The impact of liver disease upon HRQOL may vary by the etiology of liver disease. For viral liver disease, a previous study found that presence of liver disease in particular cirrhosis was associated with a lower QOL in comparison with a healthy population; however, the physical component was more impaired than the mental health component.17 Other studies have demonstrated differences in the pattern of QOL impairment measured in patients with different liver disease aetiologies. A German study of patients without cirrhosis noted that patients with primary biliary cholangitis scored lowest on the P-QOL component score of the SF-36, whereas patients with hepatitis C had lower M-QOL scores.10 This may be related to fatigue being a key factor in primary biliary cholangitis,35 while HCV has been shown to be associated with depression.36 Similarly, mental health issues, including depression, are highly prevalent in WD which may be related to copper toxicity affecting the brain. A study by Younossi et al.33 showed that in patients with cirrhosis, P-QOL scores were similar between cholestatic diseases and viral hepatitis but poorer in other hepatocellular diseases. Another large study of patients with cirrhosis found that patients with NAFLD had lower P-QOL scores than those with ALD, cholestatic liver disease, and viral hepatitis.31 We found that patients with WD in our study have worse median M-QOL scores than P-QOL scores and mean M-QOL scores from our cohort were lower than the population mean M-QOL score of 50. This suggests that the burden of mental health issues in WD may be greater than that of physical health issues on QOL. However, the difference between the mean M-QOL and P-QOL summary scores and the population mean of each score was not significantly different indicating that most treated patients with WD may have a QOL that is similar to the rest of the US population.27 Despite this, outliers do exist that fall well below the population mean QOL score.
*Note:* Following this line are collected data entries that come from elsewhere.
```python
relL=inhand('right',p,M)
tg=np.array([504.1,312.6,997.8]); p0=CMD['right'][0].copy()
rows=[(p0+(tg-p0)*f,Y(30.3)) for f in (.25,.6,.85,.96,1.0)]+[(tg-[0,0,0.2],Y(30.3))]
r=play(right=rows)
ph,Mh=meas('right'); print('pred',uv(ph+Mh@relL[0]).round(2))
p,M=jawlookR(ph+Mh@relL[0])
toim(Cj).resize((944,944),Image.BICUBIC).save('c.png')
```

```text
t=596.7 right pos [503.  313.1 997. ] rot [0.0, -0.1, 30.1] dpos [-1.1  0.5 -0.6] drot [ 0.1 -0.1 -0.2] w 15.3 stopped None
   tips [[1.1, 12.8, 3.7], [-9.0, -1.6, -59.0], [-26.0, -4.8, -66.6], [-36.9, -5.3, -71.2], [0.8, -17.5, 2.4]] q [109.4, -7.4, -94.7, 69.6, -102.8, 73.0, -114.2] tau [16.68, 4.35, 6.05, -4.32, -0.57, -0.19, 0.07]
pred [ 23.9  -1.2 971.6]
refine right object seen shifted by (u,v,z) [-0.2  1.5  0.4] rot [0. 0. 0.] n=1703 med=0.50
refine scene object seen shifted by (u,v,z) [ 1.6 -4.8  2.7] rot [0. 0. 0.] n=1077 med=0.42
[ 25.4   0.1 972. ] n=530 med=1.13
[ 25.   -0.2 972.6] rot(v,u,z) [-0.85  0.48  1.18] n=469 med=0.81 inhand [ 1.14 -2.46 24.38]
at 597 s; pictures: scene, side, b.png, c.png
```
Our study provides important insight into the range of potentially unrecognized impairment in both physical and mental health that negatively impacts QOL in adults with WD. A greater appreciation of how QOL is impacted on adults with WD and the factors that contribute to this will help health care professionals take a holistic approach to treating patients with WD and address issues that could improve their patient’s overall well-being.

Our study has several limitations that must be considered. The median treatment duration of the group is 19.5 years. Factors that impact M-QOL may be different for the newly diagnosed patients compared with stable patients and those who have lived with the disease for longer. As the registry cohort increases over time, this may allow these groups to be examined separately in the future. There are currently no disease-specific QOL-screening tools available for WD, and therefore, the SF-12 may not be as accurate at detecting issues that affect QOL in the WD population as a tool developed specifically for WD. Furthermore, we only examine the impact of depression and cognitive impairment on QOL and other psychiatric factors such as impulsivity and personality traits are not analyzed. In addition, in the majority of patients enrolled in our registry, cognitive impairment was mild in severity which may be why it was not found to be associated with worse QOL. Similarly, although there was a range in severity in those with cirrhosis and neurological disease, the majority were not highly symptomatic (Child-Pugh Score Median 5 [5–9] UWDRS total score median 5 [0–73]). Owing to the rarity of the condition, our sample size is relatively small, and the present analysis focuses on cross-sectional enrollment data. Owing to the small sample size, multifactorial analysis to assess the impact of liver disease, neurological disease, and psychiatric symptoms for our group was not performed. Further prospective data collection in our multisite registry will help determine whether the conclusions from our study are maintained at enrollment and longitudinally in studied patients.

CONCLUSION

We conclude that overall QOL in WD is affected by both mental and physical health. We found that mental health issues such as depression (but not cognitive impairment) may affect M-QOL of patients with WD independent of their degree of liver and/or neurological disease, while physical health QOL scores were affected by the severity of liver and neurological disease but not by mental health issues. Our study is the first to use the SF-12 to assess QOL in WD. It has shown a good correlation with the SF-36 scores in other diseases. As the questionnaire is shorter, we suggest that it is a useful screening tool that can be applied in clinical settings. Given the heterogeneity of WD and the demonstrated effect of symptoms on mental and physical health, further research into developing a more disease-specific tool may be useful for assessing outcomes in this patient population.

Supplementary Material

Appendix

Funding:

Funding was provided by the Wilson Disease Association, Paula C. Zimbrean, 20 York st., New Haven, CT, 06510.

Footnotes

CRediT AUTHORSHIP CONTRIBUTION STATEMENT

Michelle A. Camarata: Writing - original draft, Investigation. Aftab Ala: Investigation. Ayse K. Coskun: Methodology. Yanhong Deng: Formal analysis. Regino P. Gonzalez-Peralta: Investigation. Kaitlin R. Maciejewski: Formal analysis. Amar Patel: Investigation. Susan Rubman: Investigation. Uyen To: Investigation. Ricarda Tomlin: Methodology. Michael L. Schilsky: Investigation, Methodology, Writing - review & editing. Paula C. Zimbrean: Methodology, Writing - review & editing.

SUPPLEMENTARY DATA

Supplementary data to this article can be found online at https://doi.org/10.1016/j.jaclp.2021.04.004.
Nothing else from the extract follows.